Beberapa polisi bersenjata laras panjang berjaga-jaga di tangga pesawat yang sudah terbuka pintunya. Kemudian, keluar beberapa orang beriringan menuruni tangga pesawat.

Mereka semua mengenakan rompi hitam, menyandang tas ransel di punggung, sedangkan wajah mereka tertutup masker hitam. Mereka adalah tim pengawal Nazaruddin yang mengiringi penerbangan Bogota-Jakarta yang terdiri dari unsur KPK, Polri, Kementerian Luar Negeri dan Imigrasi.

Beberapa lama kemudian, "sang bintang" keluar dari pesawat digiring sejumlah petugas keamanan. Nazaruddin mengenakan jaket coklat dengan tangan terborgol.  Dia menundukkan kepala sejak menuruni tangga pesawat hingga memasuki minivan berwarna perak yang langsung membawanya ke Rumah Tahanan Mako Brimob, Kelapa Dua, Depok, Jawa Barat.

Di rumah tahanan yang akan dihuninya itu, Nazaruddin hanya singgah sejenak untuk pemeriksaan kesehatan oleh tim dokter KPK.

Setelah itu, dia langsung dibawa ke Gedung KPK untuk menjalani pemeriksaan adiminstrasi dan diserahkan dari interpol kepada KPK.

Kecil tapi harus dilunasi

Ketika mantan Wakil Presiden Jusuf Kalla dimintai komentarnya tentang biaya pemulangan Nazaruddin yang mencapai angka Rp4,3 miliar, pria Makassar yang pengusaha itu menjawab dengan perhitungan taktis.

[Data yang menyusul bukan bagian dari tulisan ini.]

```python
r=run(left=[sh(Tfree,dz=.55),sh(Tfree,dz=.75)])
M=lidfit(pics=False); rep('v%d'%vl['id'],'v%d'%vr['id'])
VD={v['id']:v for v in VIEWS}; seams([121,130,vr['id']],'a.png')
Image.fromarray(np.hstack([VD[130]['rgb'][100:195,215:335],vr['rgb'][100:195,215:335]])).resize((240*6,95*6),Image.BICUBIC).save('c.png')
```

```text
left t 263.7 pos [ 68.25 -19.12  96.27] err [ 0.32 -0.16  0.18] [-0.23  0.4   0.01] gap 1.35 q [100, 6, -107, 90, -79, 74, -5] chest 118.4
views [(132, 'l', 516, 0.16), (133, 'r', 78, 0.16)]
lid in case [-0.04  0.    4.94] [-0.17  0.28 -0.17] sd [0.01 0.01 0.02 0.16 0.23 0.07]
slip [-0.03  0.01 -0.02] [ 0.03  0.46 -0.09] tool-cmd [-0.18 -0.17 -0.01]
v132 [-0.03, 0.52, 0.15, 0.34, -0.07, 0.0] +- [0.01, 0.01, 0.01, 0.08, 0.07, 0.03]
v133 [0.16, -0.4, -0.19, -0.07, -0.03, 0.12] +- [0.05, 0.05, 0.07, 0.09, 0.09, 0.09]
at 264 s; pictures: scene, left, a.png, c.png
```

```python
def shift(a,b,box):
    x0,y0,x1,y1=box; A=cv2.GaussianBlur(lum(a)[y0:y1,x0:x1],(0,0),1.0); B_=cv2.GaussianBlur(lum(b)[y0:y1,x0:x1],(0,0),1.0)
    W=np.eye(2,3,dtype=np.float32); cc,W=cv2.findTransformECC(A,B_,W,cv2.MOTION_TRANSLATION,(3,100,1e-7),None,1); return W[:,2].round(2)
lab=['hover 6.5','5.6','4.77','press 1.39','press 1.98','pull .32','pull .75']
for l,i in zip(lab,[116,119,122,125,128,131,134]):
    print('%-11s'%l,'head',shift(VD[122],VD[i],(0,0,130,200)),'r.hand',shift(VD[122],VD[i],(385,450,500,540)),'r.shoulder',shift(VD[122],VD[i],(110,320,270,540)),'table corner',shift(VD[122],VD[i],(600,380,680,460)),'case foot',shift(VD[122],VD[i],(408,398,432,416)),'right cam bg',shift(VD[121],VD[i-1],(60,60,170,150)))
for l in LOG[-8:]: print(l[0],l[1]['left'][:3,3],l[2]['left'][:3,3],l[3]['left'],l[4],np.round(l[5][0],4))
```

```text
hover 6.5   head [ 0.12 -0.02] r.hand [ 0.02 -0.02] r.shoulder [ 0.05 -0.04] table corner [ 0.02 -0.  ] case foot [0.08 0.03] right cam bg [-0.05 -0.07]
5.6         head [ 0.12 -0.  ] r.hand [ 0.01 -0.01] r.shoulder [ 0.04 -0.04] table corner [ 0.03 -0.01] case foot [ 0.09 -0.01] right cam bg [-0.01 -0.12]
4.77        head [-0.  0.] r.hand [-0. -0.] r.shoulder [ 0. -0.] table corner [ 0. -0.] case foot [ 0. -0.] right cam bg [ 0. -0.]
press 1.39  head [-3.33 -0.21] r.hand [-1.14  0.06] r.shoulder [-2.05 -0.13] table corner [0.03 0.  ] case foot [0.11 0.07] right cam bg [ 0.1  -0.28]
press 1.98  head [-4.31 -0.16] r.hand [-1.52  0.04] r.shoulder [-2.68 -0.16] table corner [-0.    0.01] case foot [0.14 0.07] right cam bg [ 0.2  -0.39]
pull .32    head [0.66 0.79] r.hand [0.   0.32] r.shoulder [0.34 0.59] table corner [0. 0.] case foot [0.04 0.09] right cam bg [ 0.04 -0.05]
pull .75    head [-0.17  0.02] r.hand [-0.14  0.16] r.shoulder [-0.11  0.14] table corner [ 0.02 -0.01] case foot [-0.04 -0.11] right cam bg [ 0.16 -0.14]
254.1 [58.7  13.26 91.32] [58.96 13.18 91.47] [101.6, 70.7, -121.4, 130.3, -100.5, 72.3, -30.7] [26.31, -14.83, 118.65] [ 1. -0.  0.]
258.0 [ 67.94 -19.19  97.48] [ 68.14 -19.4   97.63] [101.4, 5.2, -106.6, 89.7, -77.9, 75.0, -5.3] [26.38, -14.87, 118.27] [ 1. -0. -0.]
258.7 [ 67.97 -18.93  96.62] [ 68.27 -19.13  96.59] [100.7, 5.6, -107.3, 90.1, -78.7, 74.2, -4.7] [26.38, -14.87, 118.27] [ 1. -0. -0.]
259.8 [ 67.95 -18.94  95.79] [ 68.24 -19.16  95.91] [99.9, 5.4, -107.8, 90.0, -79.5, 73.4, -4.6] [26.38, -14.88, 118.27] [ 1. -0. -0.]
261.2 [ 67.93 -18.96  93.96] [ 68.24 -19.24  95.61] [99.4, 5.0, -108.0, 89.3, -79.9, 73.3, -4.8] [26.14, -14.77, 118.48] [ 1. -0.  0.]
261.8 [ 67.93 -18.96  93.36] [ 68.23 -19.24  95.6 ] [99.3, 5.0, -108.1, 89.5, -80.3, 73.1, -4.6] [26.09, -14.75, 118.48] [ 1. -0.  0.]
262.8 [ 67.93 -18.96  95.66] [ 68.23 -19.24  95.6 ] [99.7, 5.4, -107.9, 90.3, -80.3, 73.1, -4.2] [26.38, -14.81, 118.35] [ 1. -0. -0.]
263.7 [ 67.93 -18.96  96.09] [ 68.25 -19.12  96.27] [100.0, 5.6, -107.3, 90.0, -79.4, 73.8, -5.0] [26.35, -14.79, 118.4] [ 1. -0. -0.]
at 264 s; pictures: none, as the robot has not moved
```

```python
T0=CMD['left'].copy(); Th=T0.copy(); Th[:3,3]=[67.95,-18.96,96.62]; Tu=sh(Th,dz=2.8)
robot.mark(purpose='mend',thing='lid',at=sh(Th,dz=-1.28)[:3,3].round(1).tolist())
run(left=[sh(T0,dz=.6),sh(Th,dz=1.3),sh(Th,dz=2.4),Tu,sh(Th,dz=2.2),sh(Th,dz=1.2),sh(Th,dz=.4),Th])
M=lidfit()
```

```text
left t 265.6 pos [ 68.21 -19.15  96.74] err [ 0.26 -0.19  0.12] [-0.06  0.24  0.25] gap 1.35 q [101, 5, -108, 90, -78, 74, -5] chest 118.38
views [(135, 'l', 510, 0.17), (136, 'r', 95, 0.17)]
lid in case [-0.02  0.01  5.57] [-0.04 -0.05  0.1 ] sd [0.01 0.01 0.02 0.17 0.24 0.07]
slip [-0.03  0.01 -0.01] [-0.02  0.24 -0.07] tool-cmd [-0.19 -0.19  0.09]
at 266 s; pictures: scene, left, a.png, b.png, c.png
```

Menurut dia, nilai itu tidak seberapa dibandingkan uang negara yang nanti bisa diperoleh kembali dari berbagai kasus yang mungkin melibatkan Nazaruddin seperti yang selama ini dinyanyikannya sendiri dari tempat persembunyiannya.

"Dibanding yang dicuri Nazaruddin, kecil itu Rp4 miliar. Kalau dia di sini, bisa kembali lebih banyak kan. Kalau tidak hadir, bisa menghilang itu uang. Kalau dengan ongkos Rp4 miliar itu bisa dapat kembali mungkin Rp400 miliar, murah kan?" tutur Kalla.

Namun, apakah modal Rp4,3 miliar yang dikeluarkan pemerintah dari APBN itu akan benar-benar balik modal atau malah mendatangkan keuntungan bagi negara?

Jawabannya akan sangat tergantung kepada apakah Nazaruddin akan tetap lantang bersuara membongkar berbagai kasus terselubung yang sebelum ini dia beberkan dari jauh.

Dan pastinya, itu juga bergantung kepada independesi dan kesungguhan KPK dalam mengusut tuntas seluruh perkara yang melibatkan Nazaruddin.

Rakyat yang dipinjam uangnya untuk memulangkan Nazaruddin selayaknya dilunasi oleh proses hukum yang akuntabel, transparan dan memenuhi rasa keadilan publik. Tidak boleh itu berlarut-larut dan melelahkan seperti publik menunggu pulangnya Nazaruddin.